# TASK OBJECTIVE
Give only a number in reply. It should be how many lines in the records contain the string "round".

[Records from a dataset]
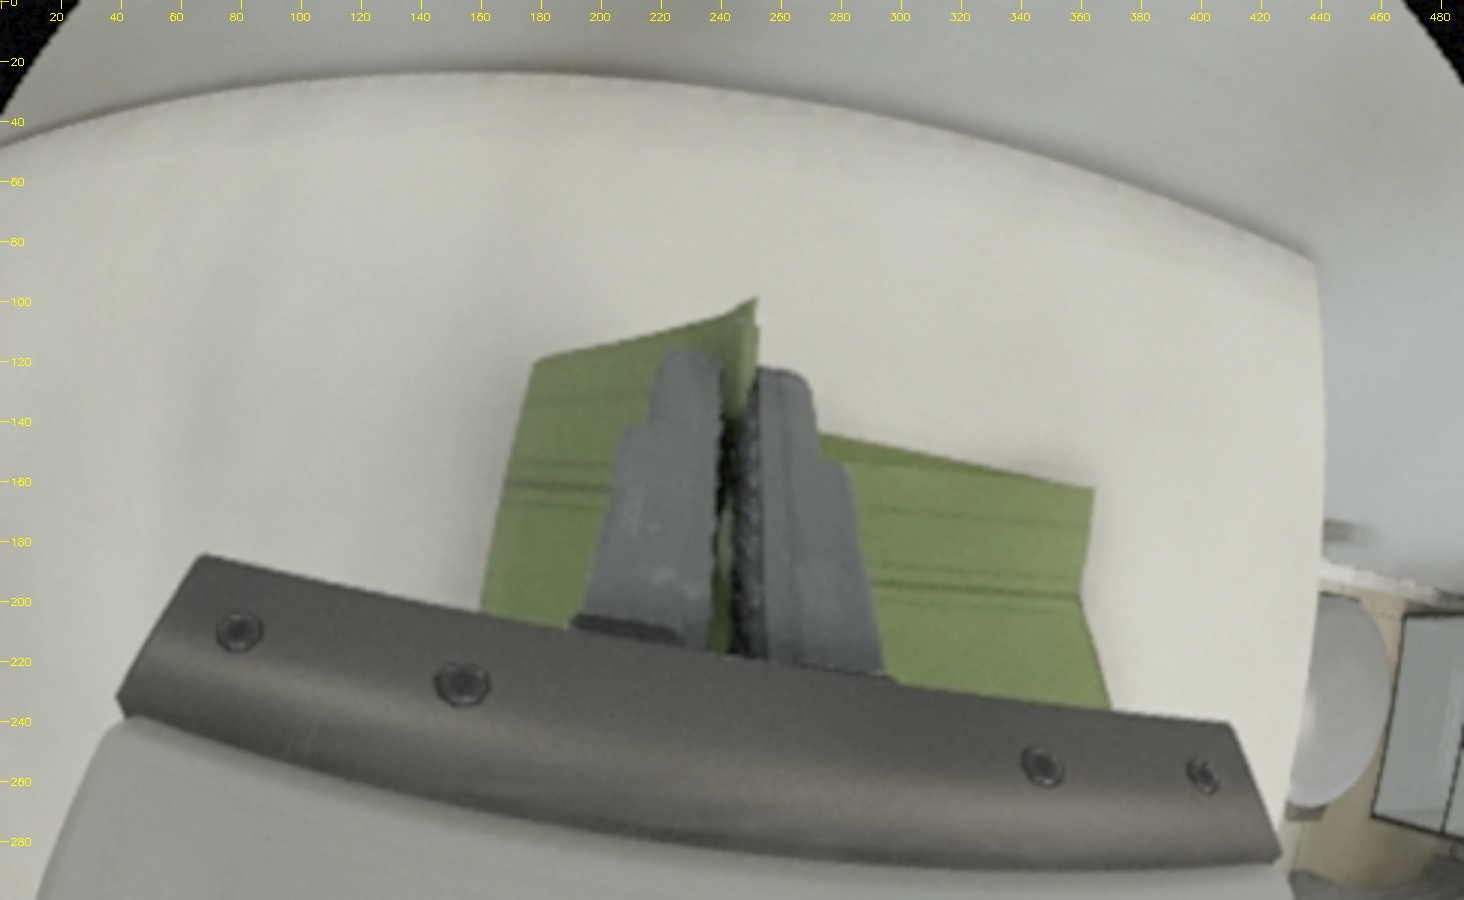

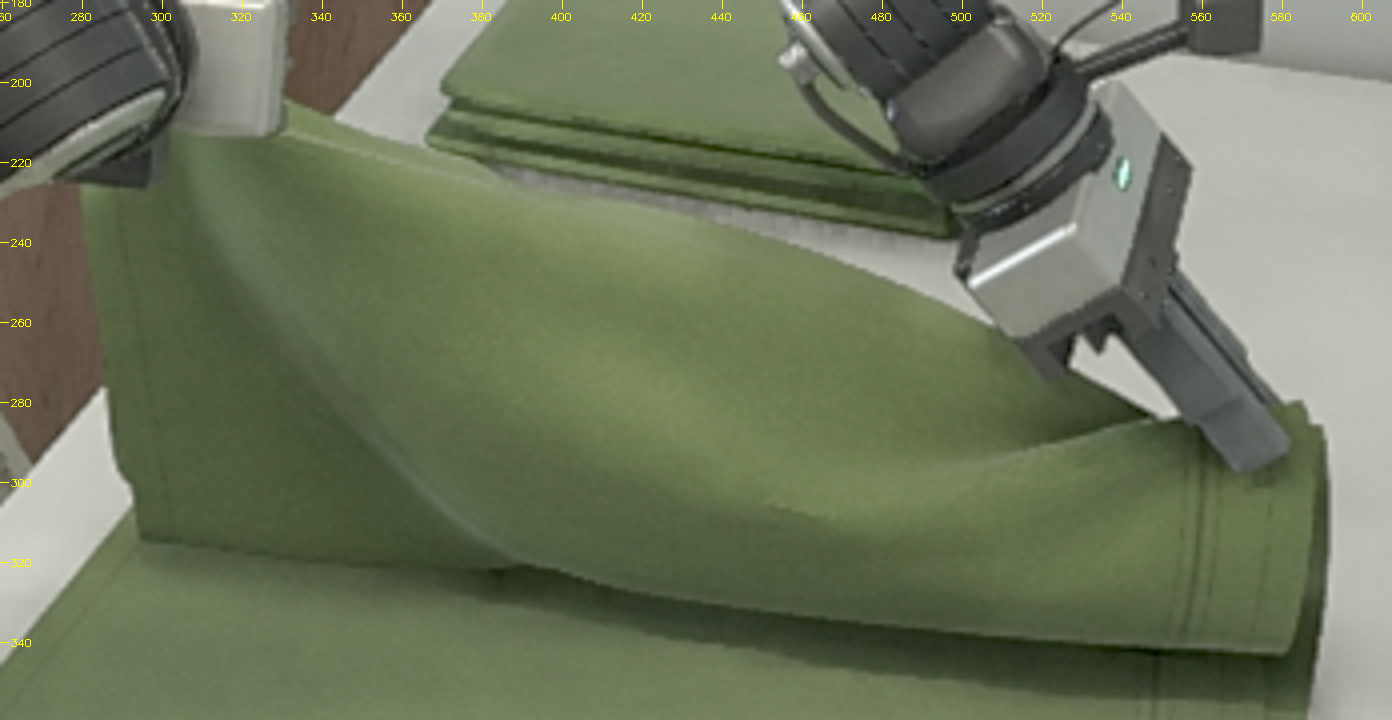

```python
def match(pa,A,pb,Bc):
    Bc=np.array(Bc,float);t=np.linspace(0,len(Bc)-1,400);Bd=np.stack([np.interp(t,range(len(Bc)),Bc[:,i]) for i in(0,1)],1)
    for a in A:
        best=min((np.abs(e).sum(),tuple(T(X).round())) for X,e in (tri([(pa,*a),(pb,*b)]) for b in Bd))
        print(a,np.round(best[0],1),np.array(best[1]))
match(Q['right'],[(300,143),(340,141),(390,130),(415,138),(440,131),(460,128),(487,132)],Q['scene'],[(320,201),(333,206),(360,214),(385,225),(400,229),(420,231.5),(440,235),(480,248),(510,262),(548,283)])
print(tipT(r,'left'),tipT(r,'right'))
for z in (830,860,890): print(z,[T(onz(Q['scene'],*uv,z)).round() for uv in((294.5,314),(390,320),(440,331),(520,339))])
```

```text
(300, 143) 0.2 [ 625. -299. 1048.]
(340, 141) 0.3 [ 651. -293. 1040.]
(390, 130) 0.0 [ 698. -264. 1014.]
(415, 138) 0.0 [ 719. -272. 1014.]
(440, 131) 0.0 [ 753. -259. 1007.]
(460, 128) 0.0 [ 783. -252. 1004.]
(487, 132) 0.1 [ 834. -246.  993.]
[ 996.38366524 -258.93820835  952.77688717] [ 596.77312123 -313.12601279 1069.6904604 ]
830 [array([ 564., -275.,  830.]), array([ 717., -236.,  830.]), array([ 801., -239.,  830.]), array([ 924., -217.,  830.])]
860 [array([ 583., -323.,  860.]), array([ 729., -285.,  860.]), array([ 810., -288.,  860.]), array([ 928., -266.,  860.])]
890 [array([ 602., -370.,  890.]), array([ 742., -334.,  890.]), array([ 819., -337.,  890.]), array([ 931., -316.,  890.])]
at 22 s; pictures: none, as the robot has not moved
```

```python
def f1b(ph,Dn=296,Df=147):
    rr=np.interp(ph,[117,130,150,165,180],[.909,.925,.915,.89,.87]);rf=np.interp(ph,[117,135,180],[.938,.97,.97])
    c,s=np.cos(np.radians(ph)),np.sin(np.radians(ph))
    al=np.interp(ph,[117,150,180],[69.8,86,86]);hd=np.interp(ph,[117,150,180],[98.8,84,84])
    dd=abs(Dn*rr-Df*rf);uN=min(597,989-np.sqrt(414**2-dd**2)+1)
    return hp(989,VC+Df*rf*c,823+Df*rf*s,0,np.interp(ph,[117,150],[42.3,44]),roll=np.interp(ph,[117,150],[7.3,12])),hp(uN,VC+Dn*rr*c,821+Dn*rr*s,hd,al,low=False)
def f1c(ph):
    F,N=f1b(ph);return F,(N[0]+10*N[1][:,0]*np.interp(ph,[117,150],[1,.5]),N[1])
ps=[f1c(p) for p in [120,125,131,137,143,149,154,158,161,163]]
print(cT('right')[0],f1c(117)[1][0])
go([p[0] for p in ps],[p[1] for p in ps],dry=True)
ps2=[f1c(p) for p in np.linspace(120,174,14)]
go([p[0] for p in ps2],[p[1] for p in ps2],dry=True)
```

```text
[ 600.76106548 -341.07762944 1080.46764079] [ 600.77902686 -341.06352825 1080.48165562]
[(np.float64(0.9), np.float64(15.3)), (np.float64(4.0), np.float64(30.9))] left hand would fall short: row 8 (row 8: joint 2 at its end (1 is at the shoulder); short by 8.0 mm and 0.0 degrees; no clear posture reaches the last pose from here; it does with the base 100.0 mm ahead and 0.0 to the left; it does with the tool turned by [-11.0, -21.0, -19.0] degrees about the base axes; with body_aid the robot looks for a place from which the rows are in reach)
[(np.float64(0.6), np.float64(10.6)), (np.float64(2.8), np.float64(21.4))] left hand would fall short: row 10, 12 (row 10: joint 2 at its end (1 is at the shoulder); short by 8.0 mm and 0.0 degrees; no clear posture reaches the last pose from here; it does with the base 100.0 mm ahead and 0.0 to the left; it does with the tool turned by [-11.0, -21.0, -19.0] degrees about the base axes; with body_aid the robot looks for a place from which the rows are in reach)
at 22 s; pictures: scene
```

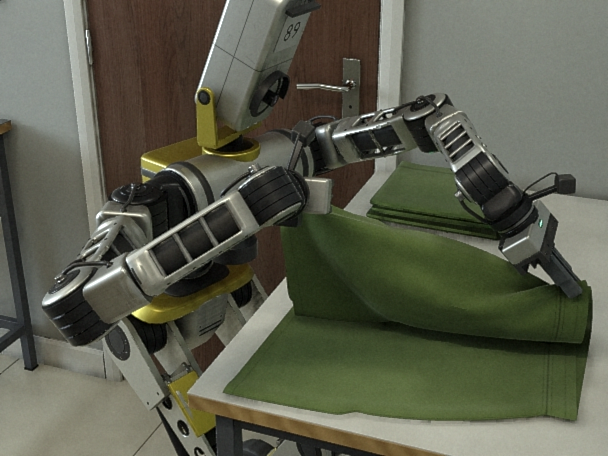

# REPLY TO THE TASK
3